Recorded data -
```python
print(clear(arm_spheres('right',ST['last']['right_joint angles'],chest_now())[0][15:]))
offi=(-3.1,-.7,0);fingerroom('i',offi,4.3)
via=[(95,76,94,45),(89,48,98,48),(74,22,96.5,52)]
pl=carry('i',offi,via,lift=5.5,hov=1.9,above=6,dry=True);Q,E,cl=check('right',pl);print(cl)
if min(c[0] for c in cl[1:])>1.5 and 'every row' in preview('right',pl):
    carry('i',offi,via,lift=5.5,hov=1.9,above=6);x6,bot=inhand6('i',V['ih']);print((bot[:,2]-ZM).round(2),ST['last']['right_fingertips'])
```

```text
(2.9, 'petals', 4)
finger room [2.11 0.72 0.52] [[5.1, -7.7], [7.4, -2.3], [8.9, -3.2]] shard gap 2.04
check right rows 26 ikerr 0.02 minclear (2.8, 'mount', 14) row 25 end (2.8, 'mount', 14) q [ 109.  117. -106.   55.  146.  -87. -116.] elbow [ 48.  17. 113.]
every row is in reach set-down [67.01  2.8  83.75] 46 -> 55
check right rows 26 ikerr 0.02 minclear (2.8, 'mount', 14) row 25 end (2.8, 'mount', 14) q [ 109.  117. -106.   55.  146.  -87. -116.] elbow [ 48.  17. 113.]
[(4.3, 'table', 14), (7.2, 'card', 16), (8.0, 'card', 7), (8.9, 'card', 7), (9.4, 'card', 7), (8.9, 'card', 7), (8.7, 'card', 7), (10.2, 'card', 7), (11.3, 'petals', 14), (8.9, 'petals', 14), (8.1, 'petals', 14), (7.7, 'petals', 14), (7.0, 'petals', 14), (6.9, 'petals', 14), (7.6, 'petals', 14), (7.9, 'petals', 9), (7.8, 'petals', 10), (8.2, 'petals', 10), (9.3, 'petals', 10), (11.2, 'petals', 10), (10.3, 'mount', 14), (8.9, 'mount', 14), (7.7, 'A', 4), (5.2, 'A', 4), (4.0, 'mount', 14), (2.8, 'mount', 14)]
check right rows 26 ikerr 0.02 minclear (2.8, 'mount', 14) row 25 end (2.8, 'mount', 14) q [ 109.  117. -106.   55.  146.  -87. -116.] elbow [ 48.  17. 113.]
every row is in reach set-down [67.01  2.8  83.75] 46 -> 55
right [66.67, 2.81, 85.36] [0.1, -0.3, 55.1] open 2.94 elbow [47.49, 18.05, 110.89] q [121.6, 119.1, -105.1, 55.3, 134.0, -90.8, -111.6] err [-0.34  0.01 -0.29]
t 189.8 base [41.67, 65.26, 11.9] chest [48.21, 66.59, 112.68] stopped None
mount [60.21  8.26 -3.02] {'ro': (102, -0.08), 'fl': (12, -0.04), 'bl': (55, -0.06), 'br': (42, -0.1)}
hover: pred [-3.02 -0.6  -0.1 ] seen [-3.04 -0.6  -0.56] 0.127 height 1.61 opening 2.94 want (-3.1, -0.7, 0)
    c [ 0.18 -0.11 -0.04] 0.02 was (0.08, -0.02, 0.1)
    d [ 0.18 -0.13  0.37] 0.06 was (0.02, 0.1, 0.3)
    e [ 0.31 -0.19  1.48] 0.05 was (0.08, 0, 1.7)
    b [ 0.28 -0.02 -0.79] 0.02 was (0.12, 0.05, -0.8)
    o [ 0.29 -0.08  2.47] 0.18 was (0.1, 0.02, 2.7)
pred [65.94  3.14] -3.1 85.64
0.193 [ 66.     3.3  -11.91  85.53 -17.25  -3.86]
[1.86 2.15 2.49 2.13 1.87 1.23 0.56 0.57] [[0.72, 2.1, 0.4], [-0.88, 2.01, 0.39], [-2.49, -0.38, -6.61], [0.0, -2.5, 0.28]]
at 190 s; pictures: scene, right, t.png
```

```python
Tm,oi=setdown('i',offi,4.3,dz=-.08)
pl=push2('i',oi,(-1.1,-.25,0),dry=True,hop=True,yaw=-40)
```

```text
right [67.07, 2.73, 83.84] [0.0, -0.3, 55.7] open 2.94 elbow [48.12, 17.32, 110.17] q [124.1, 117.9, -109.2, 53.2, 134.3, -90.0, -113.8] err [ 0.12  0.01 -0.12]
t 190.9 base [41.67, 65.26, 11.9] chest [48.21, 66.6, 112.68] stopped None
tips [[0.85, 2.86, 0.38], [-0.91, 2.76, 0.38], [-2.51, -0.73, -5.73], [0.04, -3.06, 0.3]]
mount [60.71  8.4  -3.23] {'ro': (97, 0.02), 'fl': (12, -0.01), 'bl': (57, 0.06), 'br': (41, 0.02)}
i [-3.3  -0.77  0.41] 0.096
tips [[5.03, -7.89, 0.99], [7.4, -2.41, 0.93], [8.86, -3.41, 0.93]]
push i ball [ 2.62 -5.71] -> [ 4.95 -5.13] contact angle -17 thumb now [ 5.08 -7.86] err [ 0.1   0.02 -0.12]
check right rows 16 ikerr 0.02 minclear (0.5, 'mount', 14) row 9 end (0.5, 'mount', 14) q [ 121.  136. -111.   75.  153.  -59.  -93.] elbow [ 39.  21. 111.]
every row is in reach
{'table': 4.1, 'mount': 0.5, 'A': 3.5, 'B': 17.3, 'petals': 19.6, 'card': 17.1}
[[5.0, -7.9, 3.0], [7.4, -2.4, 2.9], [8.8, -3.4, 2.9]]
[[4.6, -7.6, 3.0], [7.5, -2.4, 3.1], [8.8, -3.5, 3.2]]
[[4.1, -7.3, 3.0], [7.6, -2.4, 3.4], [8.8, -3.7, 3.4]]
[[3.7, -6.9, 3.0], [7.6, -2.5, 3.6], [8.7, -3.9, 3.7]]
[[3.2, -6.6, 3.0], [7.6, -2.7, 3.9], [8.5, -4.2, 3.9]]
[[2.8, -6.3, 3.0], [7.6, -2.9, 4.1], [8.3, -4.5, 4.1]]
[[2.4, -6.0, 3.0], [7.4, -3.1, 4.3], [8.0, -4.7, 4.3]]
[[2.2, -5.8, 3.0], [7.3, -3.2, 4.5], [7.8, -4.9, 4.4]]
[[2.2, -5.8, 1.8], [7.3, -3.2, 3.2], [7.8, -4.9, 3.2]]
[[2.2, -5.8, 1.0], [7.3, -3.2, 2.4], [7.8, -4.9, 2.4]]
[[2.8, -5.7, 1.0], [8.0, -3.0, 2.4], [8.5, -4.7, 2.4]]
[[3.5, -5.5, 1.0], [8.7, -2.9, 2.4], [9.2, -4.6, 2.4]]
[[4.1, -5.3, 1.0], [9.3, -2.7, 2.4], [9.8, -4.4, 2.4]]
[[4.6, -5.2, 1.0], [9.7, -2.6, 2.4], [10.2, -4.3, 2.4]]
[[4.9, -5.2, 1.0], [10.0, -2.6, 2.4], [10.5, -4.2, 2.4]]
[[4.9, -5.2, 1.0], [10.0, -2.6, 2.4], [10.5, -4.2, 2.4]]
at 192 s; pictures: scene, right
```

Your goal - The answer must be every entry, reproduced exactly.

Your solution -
```python
print(clear(arm_spheres('right',ST['last']['right_joint angles'],chest_now())[0][15:]))
offi=(-3.1,-.7,0);fingerroom('i',offi,4.3)
via=[(95,76,94,45),(89,48,98,48),(74,22,96.5,52)]
pl=carry('i',offi,via,lift=5.5,hov=1.9,above=6,dry=True);Q,E,cl=check('right',pl);print(cl)
if min(c[0] for c in cl[1:])>1.5 and 'every row' in preview('right',pl):
    carry('i',offi,via,lift=5.5,hov=1.9,above=6);x6,bot=inhand6('i',V['ih']);print((bot[:,2]-ZM).round(2),ST['last']['right_fingertips'])
```

```text
(2.9, 'petals', 4)
finger room [2.11 0.72 0.52] [[5.1, -7.7], [7.4, -2.3], [8.9, -3.2]] shard gap 2.04
check right rows 26 ikerr 0.02 minclear (2.8, 'mount', 14) row 25 end (2.8, 'mount', 14) q [ 109.  117. -106.   55.  146.  -87. -116.] elbow [ 48.  17. 113.]
every row is in reach set-down [67.01  2.8  83.75] 46 -> 55
check right rows 26 ikerr 0.02 minclear (2.8, 'mount', 14) row 25 end (2.8, 'mount', 14) q [ 109.  117. -106.   55.  146.  -87. -116.] elbow [ 48.  17. 113.]
[(4.3, 'table', 14), (7.2, 'card', 16), (8.0, 'card', 7), (8.9, 'card', 7), (9.4, 'card', 7), (8.9, 'card', 7), (8.7, 'card', 7), (10.2, 'card', 7), (11.3, 'petals', 14), (8.9, 'petals', 14), (8.1, 'petals', 14), (7.7, 'petals', 14), (7.0, 'petals', 14), (6.9, 'petals', 14), (7.6, 'petals', 14), (7.9, 'petals', 9), (7.8, 'petals', 10), (8.2, 'petals', 10), (9.3, 'petals', 10), (11.2, 'petals', 10), (10.3, 'mount', 14), (8.9, 'mount', 14), (7.7, 'A', 4), (5.2, 'A', 4), (4.0, 'mount', 14), (2.8, 'mount', 14)]
check right rows 26 ikerr 0.02 minclear (2.8, 'mount', 14) row 25 end (2.8, 'mount', 14) q [ 109.  117. -106.   55.  146.  -87. -116.] elbow [ 48.  17. 113.]
every row is in reach set-down [67.01  2.8  83.75] 46 -> 55
right [66.67, 2.81, 85.36] [0.1, -0.3, 55.1] open 2.94 elbow [47.49, 18.05, 110.89] q [121.6, 119.1, -105.1, 55.3, 134.0, -90.8, -111.6] err [-0.34  0.01 -0.29]
t 189.8 base [41.67, 65.26, 11.9] chest [48.21, 66.59, 112.68] stopped None
mount [60.21  8.26 -3.02] {'ro': (102, -0.08), 'fl': (12, -0.04), 'bl': (55, -0.06), 'br': (42, -0.1)}
hover: pred [-3.02 -0.6  -0.1 ] seen [-3.04 -0.6  -0.56] 0.127 height 1.61 opening 2.94 want (-3.1, -0.7, 0)
    c [ 0.18 -0.11 -0.04] 0.02 was (0.08, -0.02, 0.1)
    d [ 0.18 -0.13  0.37] 0.06 was (0.02, 0.1, 0.3)
    e [ 0.31 -0.19  1.48] 0.05 was (0.08, 0, 1.7)
    b [ 0.28 -0.02 -0.79] 0.02 was (0.12, 0.05, -0.8)
    o [ 0.29 -0.08  2.47] 0.18 was (0.1, 0.02, 2.7)
pred [65.94  3.14] -3.1 85.64
0.193 [ 66.     3.3  -11.91  85.53 -17.25  -3.86]
[1.86 2.15 2.49 2.13 1.87 1.23 0.56 0.57] [[0.72, 2.1, 0.4], [-0.88, 2.01, 0.39], [-2.49, -0.38, -6.61], [0.0, -2.5, 0.28]]
at 190 s; pictures: scene, right, t.png
```

```python
Tm,oi=setdown('i',offi,4.3,dz=-.08)
pl=push2('i',oi,(-1.1,-.25,0),dry=True,hop=True,yaw=-40)
```

```text
right [67.07, 2.73, 83.84] [0.0, -0.3, 55.7] open 2.94 elbow [48.12, 17.32, 110.17] q [124.1, 117.9, -109.2, 53.2, 134.3, -90.0, -113.8] err [ 0.12  0.01 -0.12]
t 190.9 base [41.67, 65.26, 11.9] chest [48.21, 66.6, 112.68] stopped None
tips [[0.85, 2.86, 0.38], [-0.91, 2.76, 0.38], [-2.51, -0.73, -5.73], [0.04, -3.06, 0.3]]
mount [60.71  8.4  -3.23] {'ro': (97, 0.02), 'fl': (12, -0.01), 'bl': (57, 0.06), 'br': (41, 0.02)}
i [-3.3  -0.77  0.41] 0.096
tips [[5.03, -7.89, 0.99], [7.4, -2.41, 0.93], [8.86, -3.41, 0.93]]
push i ball [ 2.62 -5.71] -> [ 4.95 -5.13] contact angle -17 thumb now [ 5.08 -7.86] err [ 0.1   0.02 -0.12]
check right rows 16 ikerr 0.02 minclear (0.5, 'mount', 14) row 9 end (0.5, 'mount', 14) q [ 121.  136. -111.   75.  153.  -59.  -93.] elbow [ 39.  21. 111.]
every row is in reach
{'table': 4.1, 'mount': 0.5, 'A': 3.5, 'B': 17.3, 'petals': 19.6, 'card': 17.1}
[[5.0, -7.9, 3.0], [7.4, -2.4, 2.9], [8.8, -3.4, 2.9]]
[[4.6, -7.6, 3.0], [7.5, -2.4, 3.1], [8.8, -3.5, 3.2]]
[[4.1, -7.3, 3.0], [7.6, -2.4, 3.4], [8.8, -3.7, 3.4]]
[[3.7, -6.9, 3.0], [7.6, -2.5, 3.6], [8.7, -3.9, 3.7]]
[[3.2, -6.6, 3.0], [7.6, -2.7, 3.9], [8.5, -4.2, 3.9]]
[[2.8, -6.3, 3.0], [7.6, -2.9, 4.1], [8.3, -4.5, 4.1]]
[[2.4, -6.0, 3.0], [7.4, -3.1, 4.3], [8.0, -4.7, 4.3]]
[[2.2, -5.8, 3.0], [7.3, -3.2, 4.5], [7.8, -4.9, 4.4]]
[[2.2, -5.8, 1.8], [7.3, -3.2, 3.2], [7.8, -4.9, 3.2]]
[[2.2, -5.8, 1.0], [7.3, -3.2, 2.4], [7.8, -4.9, 2.4]]
[[2.8, -5.7, 1.0], [8.0, -3.0, 2.4], [8.5, -4.7, 2.4]]
[[3.5, -5.5, 1.0], [8.7, -2.9, 2.4], [9.2, -4.6, 2.4]]
[[4.1, -5.3, 1.0], [9.3, -2.7, 2.4], [9.8, -4.4, 2.4]]
[[4.6, -5.2, 1.0], [9.7, -2.6, 2.4], [10.2, -4.3, 2.4]]
[[4.9, -5.2, 1.0], [10.0, -2.6, 2.4], [10.5, -4.2, 2.4]]
[[4.9, -5.2, 1.0], [10.0, -2.6, 2.4], [10.5, -4.2, 2.4]]
at 192 s; pictures: scene, right
```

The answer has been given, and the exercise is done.